Use a hex driver (Photo 6) to install these special hardened screws.

Using concrete screws is the fastest method for attaching furring strips, windows and doors, conduit clamps and electrical boxes. Drill the special-size pilot hole (see package for exact bit size) and drive the concrete screw’s super-hard, large profile threads into the concrete with a power screwdriver. Buy 3/16-in. dia. screws for lighter-duty and 1/4-in. dia. screws for heavier jobs. The beauty of this fastener is that if the piece needs to be removed, you can just back the screw out. They’re available in hex or Phillips drive heads.

Best uses:
Concrete and concrete block.

How to use:
Use a special bit in your hammer drill to drill a pilot hole through the workpiece (if it’s wood) and right into the concrete. Drive the screw with a power screwdriver.

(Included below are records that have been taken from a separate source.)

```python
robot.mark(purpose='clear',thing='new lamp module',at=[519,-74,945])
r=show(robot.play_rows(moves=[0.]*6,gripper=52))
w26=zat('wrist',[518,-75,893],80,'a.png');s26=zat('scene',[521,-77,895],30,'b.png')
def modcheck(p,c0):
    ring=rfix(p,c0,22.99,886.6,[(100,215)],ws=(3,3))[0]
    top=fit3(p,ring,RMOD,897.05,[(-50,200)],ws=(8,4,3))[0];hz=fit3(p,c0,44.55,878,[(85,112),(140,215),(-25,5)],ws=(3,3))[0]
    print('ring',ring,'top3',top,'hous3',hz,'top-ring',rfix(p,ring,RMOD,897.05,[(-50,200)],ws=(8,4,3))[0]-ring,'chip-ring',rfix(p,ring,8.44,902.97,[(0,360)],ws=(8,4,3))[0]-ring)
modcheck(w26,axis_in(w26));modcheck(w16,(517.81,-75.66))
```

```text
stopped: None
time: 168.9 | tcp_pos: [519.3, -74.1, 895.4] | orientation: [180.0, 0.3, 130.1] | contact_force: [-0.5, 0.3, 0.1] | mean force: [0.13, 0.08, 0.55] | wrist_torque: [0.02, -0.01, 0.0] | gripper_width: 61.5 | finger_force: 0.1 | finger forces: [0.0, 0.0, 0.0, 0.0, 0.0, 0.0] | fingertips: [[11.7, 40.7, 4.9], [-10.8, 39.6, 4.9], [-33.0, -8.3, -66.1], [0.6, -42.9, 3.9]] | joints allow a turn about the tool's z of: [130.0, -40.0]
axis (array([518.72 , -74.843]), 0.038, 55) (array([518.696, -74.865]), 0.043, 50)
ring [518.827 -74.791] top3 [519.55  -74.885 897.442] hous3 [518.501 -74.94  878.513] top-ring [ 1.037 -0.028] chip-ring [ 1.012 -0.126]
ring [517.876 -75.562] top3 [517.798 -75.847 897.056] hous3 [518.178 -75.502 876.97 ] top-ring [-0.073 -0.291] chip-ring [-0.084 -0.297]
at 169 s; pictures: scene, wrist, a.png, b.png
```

Hex heads are easier to drive but the heads will protrude slightly above the surface after tightening.

Drawbacks:
Not good for crumbly concrete or mortar. Keep some extra screw drive tips around; the screws are so hard that screw tips break often.

Heavy-Duty: Sleeve Anchors

Photo 7: Insert anchor into predrilled hole

Drill 1/2-in. holes, insert the anchors and tighten the nuts to fasten a 2×6 ledger board to concrete block.

Photo 7A: Close-up of sleeve anchor

Big cousin of the smaller version shown above. Don’t overtighten.

These anchors in the large 3/8-in. to 1/2-in. dia. versions are perfect for anchoring heavy, weight-bearing framing members such as deck ledger boards.

Best uses:
Concrete and concrete block.

How to Use:
Drill right through the wood and into the concrete with a masonry bit and hammer drill. Use a depth stop to get the correct depth and then blow the dust out of the hole with a turkey baster (don’t use your breath, because the dust will blow back in your face). Push the anchor into the hole and tighten the nut and washer to wedge the backside of the fastener against the concrete. Don’t overtighten. Try to get the anchor into the solid portion of the concrete block for added security and strength.

Drawbacks:
Overtightening can cause them to break free. Use a hand wrench like a socket and crank them tight. Don’t torque them like a lug nut on a car wheel. If the fastener fails, drill another hole a few inches away.

Heavy-Duty: Wedge Anchors

Photo 8: Bore hole and tap in the anchor

Bore a 1/2-in. hole through the wood and into the concrete to fasten wood plates to concrete floors. If you’ve got more than a few holes this size to drill, take it out on a rental drill and save yours for medium- and lighter-duty pilot holes.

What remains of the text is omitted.